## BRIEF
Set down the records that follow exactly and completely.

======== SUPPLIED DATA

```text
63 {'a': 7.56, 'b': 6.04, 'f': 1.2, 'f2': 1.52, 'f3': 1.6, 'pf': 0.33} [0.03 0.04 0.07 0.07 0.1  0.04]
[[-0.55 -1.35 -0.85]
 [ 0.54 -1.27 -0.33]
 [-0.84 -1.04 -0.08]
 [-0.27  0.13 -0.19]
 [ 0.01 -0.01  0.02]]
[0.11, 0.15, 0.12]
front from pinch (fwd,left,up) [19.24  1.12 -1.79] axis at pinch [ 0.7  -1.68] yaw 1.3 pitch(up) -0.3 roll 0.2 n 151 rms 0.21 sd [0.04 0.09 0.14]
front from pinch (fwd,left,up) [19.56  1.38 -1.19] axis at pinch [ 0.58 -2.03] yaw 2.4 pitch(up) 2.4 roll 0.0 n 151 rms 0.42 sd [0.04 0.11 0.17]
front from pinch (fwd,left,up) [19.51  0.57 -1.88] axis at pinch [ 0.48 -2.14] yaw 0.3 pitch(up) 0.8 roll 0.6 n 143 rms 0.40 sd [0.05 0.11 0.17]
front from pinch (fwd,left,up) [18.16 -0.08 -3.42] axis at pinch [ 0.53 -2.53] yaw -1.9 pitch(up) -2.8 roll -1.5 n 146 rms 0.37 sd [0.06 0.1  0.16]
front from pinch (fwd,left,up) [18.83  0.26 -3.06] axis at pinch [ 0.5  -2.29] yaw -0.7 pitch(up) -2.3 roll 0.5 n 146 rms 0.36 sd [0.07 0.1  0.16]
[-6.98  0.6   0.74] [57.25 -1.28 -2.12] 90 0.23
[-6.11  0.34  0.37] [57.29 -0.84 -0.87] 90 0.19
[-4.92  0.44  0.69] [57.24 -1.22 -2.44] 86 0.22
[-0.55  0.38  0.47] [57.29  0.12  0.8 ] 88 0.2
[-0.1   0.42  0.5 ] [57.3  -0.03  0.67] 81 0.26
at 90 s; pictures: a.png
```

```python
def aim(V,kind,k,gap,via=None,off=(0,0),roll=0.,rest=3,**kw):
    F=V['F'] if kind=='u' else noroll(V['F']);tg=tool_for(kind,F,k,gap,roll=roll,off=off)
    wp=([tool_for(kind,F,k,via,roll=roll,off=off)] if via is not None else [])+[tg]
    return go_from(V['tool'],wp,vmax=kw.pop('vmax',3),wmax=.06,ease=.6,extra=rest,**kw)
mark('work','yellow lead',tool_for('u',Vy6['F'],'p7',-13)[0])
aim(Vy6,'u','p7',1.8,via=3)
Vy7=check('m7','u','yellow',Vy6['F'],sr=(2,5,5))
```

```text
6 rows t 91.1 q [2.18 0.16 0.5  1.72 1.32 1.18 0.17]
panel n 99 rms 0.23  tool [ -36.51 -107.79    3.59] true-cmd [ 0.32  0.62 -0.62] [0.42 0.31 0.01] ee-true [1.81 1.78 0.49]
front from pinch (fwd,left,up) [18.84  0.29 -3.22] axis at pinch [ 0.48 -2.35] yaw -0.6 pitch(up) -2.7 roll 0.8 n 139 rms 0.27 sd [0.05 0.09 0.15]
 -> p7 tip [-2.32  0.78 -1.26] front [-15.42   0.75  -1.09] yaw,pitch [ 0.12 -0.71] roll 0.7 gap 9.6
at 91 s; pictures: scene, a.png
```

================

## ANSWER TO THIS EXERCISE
```text
63 {'a': 7.56, 'b': 6.04, 'f': 1.2, 'f2': 1.52, 'f3': 1.6, 'pf': 0.33} [0.03 0.04 0.07 0.07 0.1  0.04]
[[-0.55 -1.35 -0.85]
 [ 0.54 -1.27 -0.33]
 [-0.84 -1.04 -0.08]
 [-0.27  0.13 -0.19]
 [ 0.01 -0.01  0.02]]
[0.11, 0.15, 0.12]
front from pinch (fwd,left,up) [19.24  1.12 -1.79] axis at pinch [ 0.7  -1.68] yaw 1.3 pitch(up) -0.3 roll 0.2 n 151 rms 0.21 sd [0.04 0.09 0.14]
front from pinch (fwd,left,up) [19.56  1.38 -1.19] axis at pinch [ 0.58 -2.03] yaw 2.4 pitch(up) 2.4 roll 0.0 n 151 rms 0.42 sd [0.04 0.11 0.17]
front from pinch (fwd,left,up) [19.51  0.57 -1.88] axis at pinch [ 0.48 -2.14] yaw 0.3 pitch(up) 0.8 roll 0.6 n 143 rms 0.40 sd [0.05 0.11 0.17]
front from pinch (fwd,left,up) [18.16 -0.08 -3.42] axis at pinch [ 0.53 -2.53] yaw -1.9 pitch(up) -2.8 roll -1.5 n 146 rms 0.37 sd [0.06 0.1  0.16]
front from pinch (fwd,left,up) [18.83  0.26 -3.06] axis at pinch [ 0.5  -2.29] yaw -0.7 pitch(up) -2.3 roll 0.5 n 146 rms 0.36 sd [0.07 0.1  0.16]
[-6.98  0.6   0.74] [57.25 -1.28 -2.12] 90 0.23
[-6.11  0.34  0.37] [57.29 -0.84 -0.87] 90 0.19
[-4.92  0.44  0.69] [57.24 -1.22 -2.44] 86 0.22
[-0.55  0.38  0.47] [57.29  0.12  0.8 ] 88 0.2
[-0.1   0.42  0.5 ] [57.3  -0.03  0.67] 81 0.26
at 90 s; pictures: a.png
```

```python
def aim(V,kind,k,gap,via=None,off=(0,0),roll=0.,rest=3,**kw):
    F=V['F'] if kind=='u' else noroll(V['F']);tg=tool_for(kind,F,k,gap,roll=roll,off=off)
    wp=([tool_for(kind,F,k,via,roll=roll,off=off)] if via is not None else [])+[tg]
    return go_from(V['tool'],wp,vmax=kw.pop('vmax',3),wmax=.06,ease=.6,extra=rest,**kw)
mark('work','yellow lead',tool_for('u',Vy6['F'],'p7',-13)[0])
aim(Vy6,'u','p7',1.8,via=3)
Vy7=check('m7','u','yellow',Vy6['F'],sr=(2,5,5))
```

```text
6 rows t 91.1 q [2.18 0.16 0.5  1.72 1.32 1.18 0.17]
panel n 99 rms 0.23  tool [ -36.51 -107.79    3.59] true-cmd [ 0.32  0.62 -0.62] [0.42 0.31 0.01] ee-true [1.81 1.78 0.49]
front from pinch (fwd,left,up) [18.84  0.29 -3.22] axis at pinch [ 0.48 -2.35] yaw -0.6 pitch(up) -2.7 roll 0.8 n 139 rms 0.27 sd [0.05 0.09 0.15]
 -> p7 tip [-2.32  0.78 -1.26] front [-15.42   0.75  -1.09] yaw,pitch [ 0.12 -0.71] roll 0.7 gap 9.6
at 91 s; pictures: scene, a.png
```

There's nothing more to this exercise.